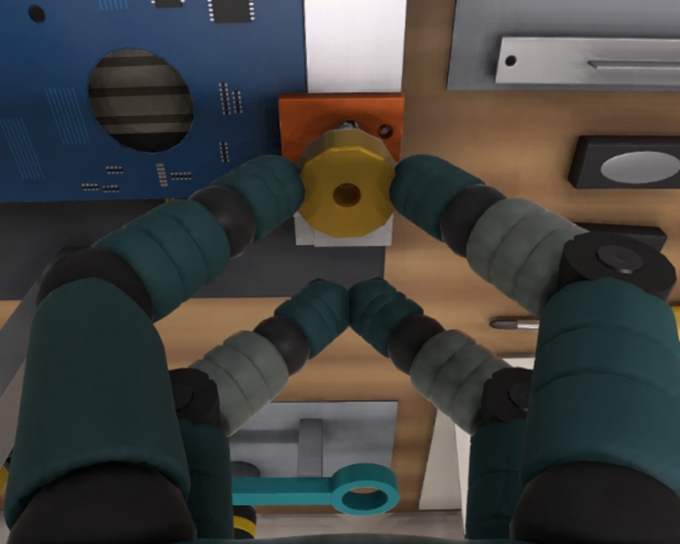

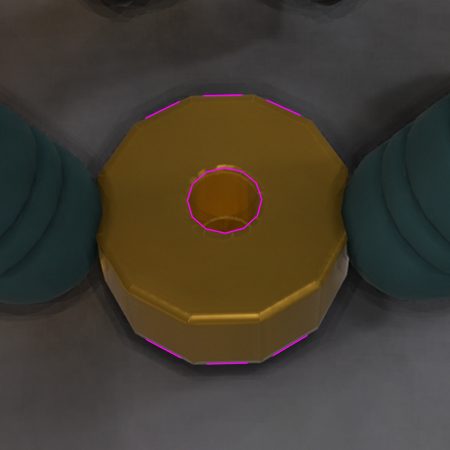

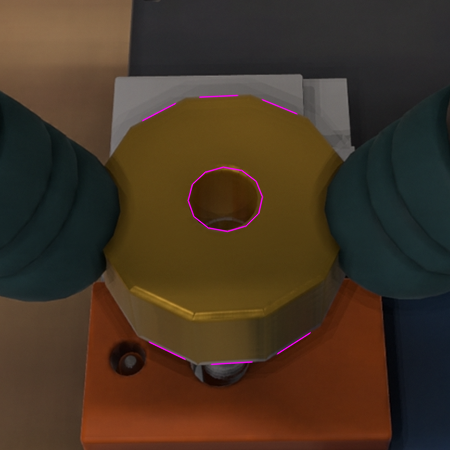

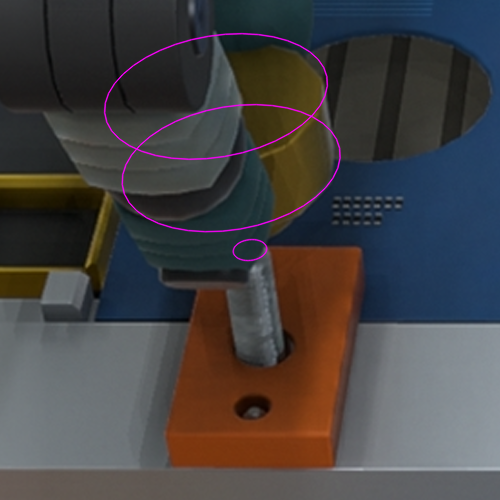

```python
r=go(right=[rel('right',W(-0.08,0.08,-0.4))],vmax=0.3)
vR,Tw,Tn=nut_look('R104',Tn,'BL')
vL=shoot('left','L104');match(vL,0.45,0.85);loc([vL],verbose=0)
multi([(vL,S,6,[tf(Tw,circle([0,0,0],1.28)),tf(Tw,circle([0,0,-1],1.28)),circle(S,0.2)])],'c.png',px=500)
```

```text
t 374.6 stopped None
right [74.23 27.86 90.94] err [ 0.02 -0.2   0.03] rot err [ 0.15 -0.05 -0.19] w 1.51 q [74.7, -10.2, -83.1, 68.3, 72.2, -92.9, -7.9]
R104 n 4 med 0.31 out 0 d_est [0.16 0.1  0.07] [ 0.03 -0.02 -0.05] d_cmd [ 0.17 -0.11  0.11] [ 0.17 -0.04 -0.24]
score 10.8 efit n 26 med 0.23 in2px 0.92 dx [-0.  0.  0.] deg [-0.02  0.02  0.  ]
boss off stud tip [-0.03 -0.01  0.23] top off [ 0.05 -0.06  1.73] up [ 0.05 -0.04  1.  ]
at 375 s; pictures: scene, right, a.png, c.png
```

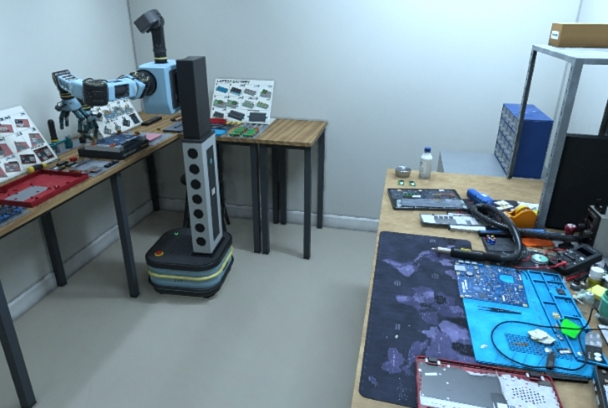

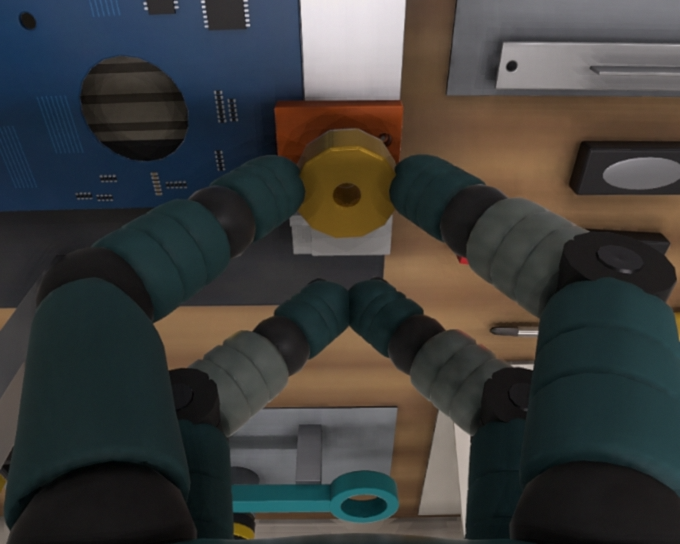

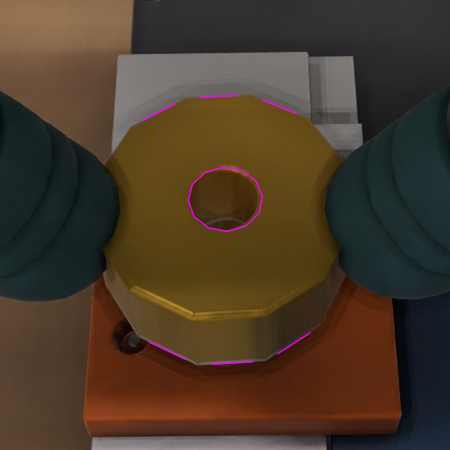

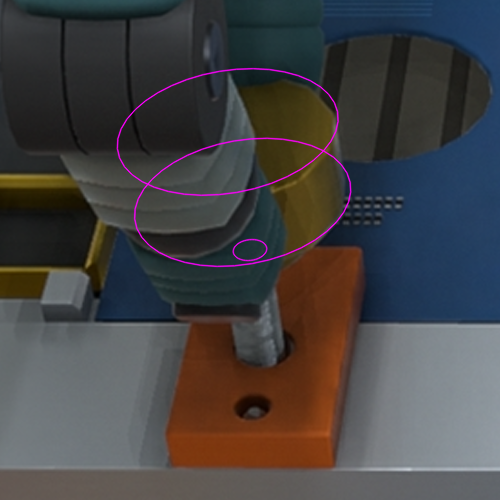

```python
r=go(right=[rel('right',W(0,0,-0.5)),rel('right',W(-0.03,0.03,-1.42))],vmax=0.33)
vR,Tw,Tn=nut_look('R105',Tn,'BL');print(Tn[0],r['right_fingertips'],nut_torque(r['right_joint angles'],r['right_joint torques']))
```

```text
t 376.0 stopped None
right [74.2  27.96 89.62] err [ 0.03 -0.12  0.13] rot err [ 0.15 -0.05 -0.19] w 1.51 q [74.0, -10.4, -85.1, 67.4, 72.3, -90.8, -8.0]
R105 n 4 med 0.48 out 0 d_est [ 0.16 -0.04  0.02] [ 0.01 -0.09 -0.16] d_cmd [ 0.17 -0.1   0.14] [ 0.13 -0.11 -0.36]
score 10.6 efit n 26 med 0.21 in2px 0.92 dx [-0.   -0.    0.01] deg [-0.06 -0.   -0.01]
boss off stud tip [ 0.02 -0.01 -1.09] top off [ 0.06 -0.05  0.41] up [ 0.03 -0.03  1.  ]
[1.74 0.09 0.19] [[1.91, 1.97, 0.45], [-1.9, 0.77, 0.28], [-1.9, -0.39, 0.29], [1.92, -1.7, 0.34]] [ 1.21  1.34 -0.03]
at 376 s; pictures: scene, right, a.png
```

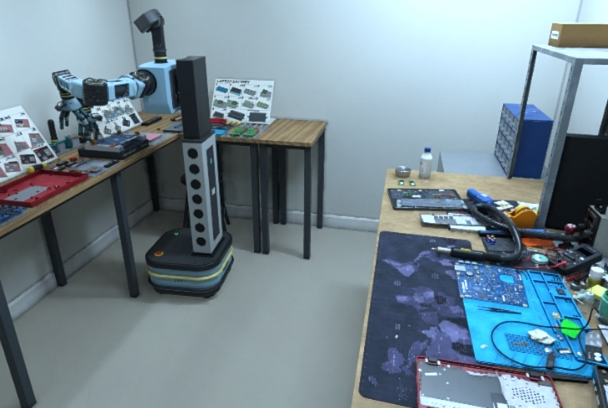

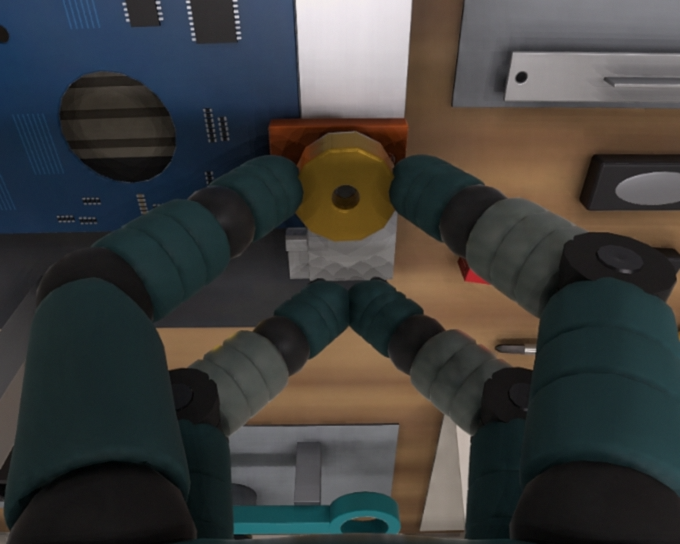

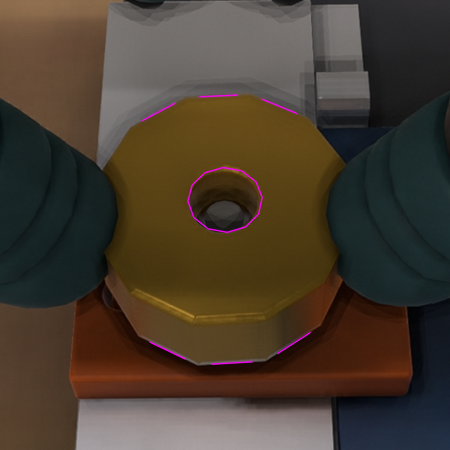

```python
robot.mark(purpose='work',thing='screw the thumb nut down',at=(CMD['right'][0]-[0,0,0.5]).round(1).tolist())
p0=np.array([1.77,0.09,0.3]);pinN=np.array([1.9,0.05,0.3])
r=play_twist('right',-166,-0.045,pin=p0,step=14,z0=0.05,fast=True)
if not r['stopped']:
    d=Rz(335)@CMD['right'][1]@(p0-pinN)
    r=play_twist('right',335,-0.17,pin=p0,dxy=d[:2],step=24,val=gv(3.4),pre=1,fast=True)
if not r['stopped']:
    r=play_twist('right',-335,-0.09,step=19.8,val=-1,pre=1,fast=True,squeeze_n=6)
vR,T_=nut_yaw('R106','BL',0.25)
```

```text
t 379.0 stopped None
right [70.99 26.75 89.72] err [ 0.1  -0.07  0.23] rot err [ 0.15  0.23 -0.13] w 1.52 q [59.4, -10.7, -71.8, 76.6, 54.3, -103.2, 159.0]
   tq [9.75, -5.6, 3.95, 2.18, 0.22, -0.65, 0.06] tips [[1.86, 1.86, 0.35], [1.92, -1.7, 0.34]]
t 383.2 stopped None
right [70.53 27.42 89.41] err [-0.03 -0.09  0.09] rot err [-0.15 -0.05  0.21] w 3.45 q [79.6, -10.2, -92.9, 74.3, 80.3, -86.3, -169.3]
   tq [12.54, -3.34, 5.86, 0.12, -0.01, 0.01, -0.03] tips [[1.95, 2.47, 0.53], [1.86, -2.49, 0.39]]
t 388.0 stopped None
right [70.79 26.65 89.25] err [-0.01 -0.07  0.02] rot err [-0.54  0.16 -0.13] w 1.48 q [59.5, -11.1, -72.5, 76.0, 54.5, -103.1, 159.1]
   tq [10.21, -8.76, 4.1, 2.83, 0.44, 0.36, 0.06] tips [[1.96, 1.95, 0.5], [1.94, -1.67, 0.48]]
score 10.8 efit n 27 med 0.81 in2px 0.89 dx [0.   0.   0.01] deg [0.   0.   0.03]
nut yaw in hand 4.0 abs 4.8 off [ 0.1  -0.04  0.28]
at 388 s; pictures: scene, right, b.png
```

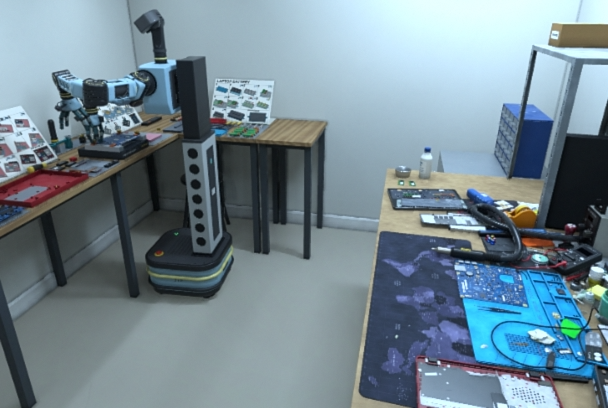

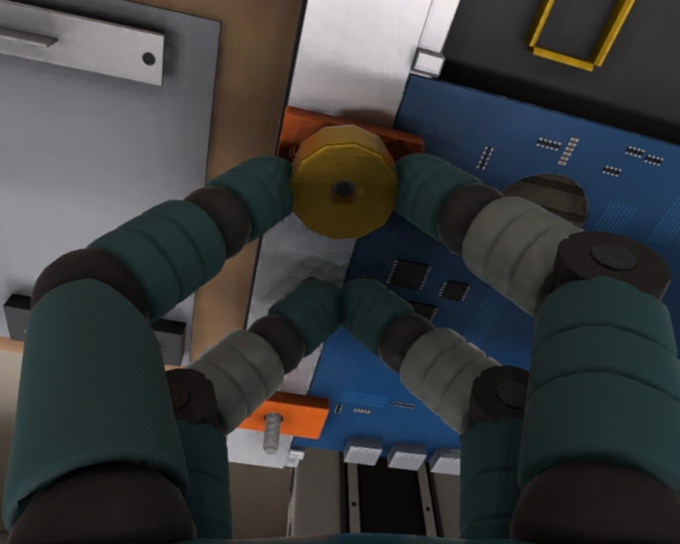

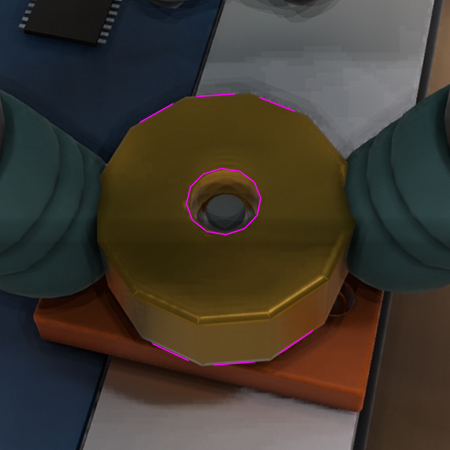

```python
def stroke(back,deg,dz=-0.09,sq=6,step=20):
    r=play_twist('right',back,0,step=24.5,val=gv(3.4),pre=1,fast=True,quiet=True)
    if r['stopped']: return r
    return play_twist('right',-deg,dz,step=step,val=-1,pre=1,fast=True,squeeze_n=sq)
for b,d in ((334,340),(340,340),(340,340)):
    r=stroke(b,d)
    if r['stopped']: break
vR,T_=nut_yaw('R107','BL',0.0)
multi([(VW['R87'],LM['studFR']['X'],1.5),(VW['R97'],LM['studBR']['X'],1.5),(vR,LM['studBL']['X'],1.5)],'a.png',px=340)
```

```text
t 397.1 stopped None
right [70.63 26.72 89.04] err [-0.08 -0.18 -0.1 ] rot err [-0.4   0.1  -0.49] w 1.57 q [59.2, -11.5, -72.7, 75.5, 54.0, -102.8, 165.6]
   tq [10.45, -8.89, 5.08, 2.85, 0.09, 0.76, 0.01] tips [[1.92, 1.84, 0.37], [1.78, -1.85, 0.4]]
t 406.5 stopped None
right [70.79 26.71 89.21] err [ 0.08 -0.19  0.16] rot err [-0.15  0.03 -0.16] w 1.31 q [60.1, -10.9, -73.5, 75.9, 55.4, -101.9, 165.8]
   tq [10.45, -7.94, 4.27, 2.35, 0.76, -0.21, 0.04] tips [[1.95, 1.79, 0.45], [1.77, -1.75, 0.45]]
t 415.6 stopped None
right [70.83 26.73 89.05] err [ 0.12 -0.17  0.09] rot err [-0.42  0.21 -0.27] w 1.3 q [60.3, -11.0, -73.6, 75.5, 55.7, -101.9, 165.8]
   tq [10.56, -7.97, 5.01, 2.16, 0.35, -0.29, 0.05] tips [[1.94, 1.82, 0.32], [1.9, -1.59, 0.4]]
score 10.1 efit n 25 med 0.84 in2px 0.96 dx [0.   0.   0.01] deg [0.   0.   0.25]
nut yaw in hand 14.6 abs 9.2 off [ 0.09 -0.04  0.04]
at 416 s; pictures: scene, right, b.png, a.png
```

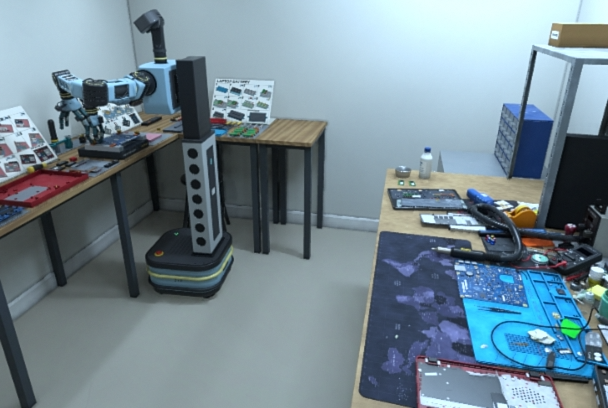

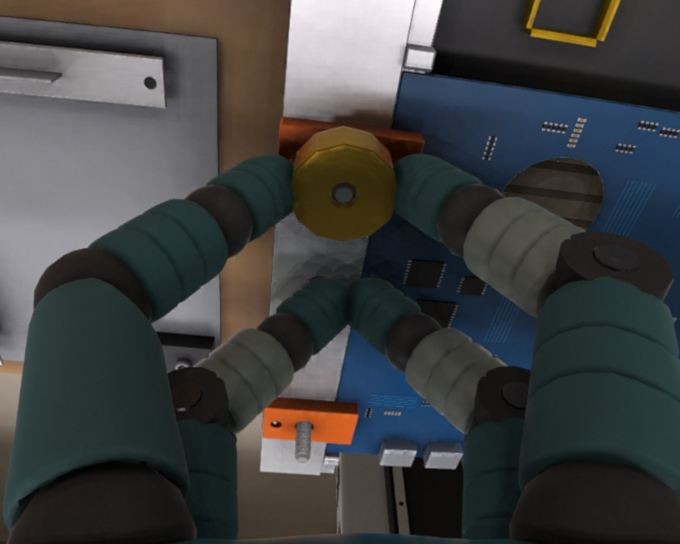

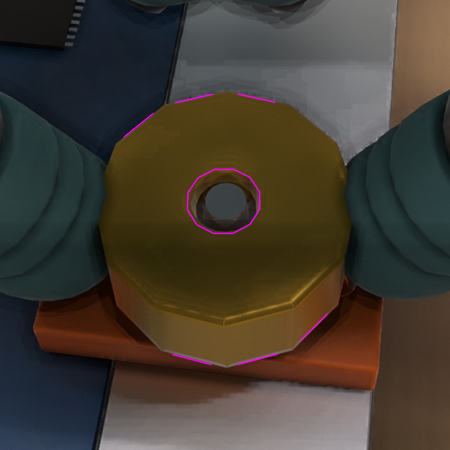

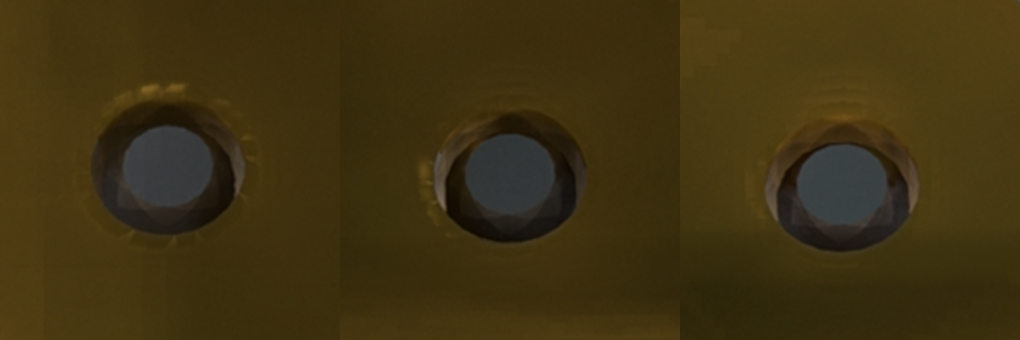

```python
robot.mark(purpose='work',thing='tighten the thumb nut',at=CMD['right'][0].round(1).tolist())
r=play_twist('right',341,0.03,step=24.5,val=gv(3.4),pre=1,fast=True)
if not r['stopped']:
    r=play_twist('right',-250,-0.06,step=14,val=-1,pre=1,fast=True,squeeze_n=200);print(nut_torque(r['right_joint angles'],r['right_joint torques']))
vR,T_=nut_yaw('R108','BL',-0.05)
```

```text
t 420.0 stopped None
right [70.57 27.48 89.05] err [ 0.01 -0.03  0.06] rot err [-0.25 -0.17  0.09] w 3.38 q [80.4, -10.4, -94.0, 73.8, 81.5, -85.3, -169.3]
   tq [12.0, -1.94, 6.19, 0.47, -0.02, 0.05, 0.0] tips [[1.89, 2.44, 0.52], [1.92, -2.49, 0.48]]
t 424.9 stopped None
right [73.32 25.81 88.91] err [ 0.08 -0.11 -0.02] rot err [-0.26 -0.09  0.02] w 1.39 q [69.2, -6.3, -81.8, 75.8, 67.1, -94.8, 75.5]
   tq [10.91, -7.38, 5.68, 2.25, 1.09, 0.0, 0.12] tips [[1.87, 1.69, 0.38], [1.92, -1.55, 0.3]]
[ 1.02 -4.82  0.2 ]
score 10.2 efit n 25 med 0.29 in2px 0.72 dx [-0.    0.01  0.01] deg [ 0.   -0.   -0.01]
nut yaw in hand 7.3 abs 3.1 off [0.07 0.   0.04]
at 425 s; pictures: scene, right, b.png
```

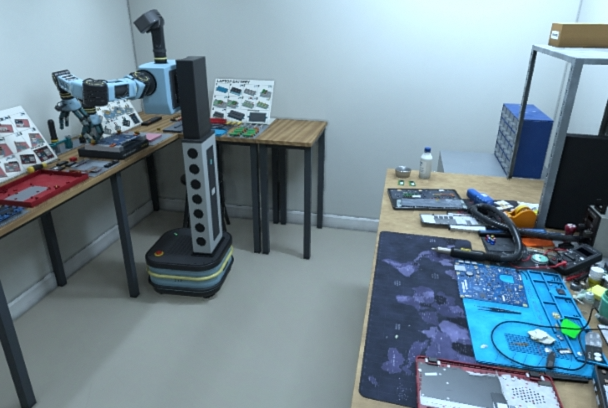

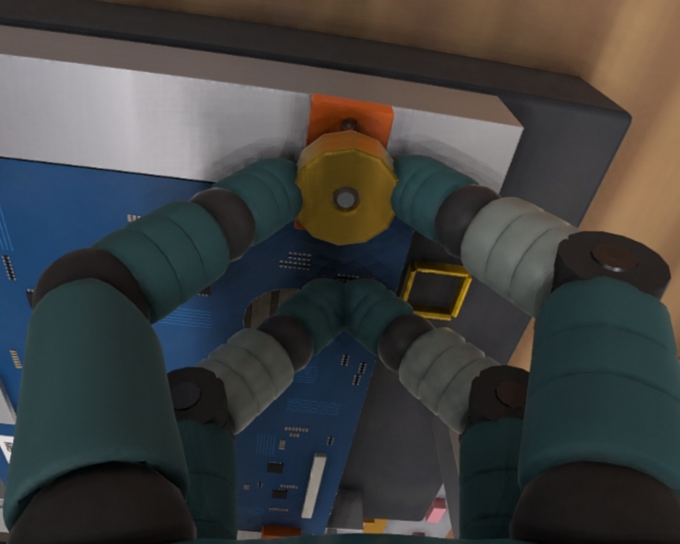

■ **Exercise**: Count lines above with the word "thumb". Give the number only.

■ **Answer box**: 2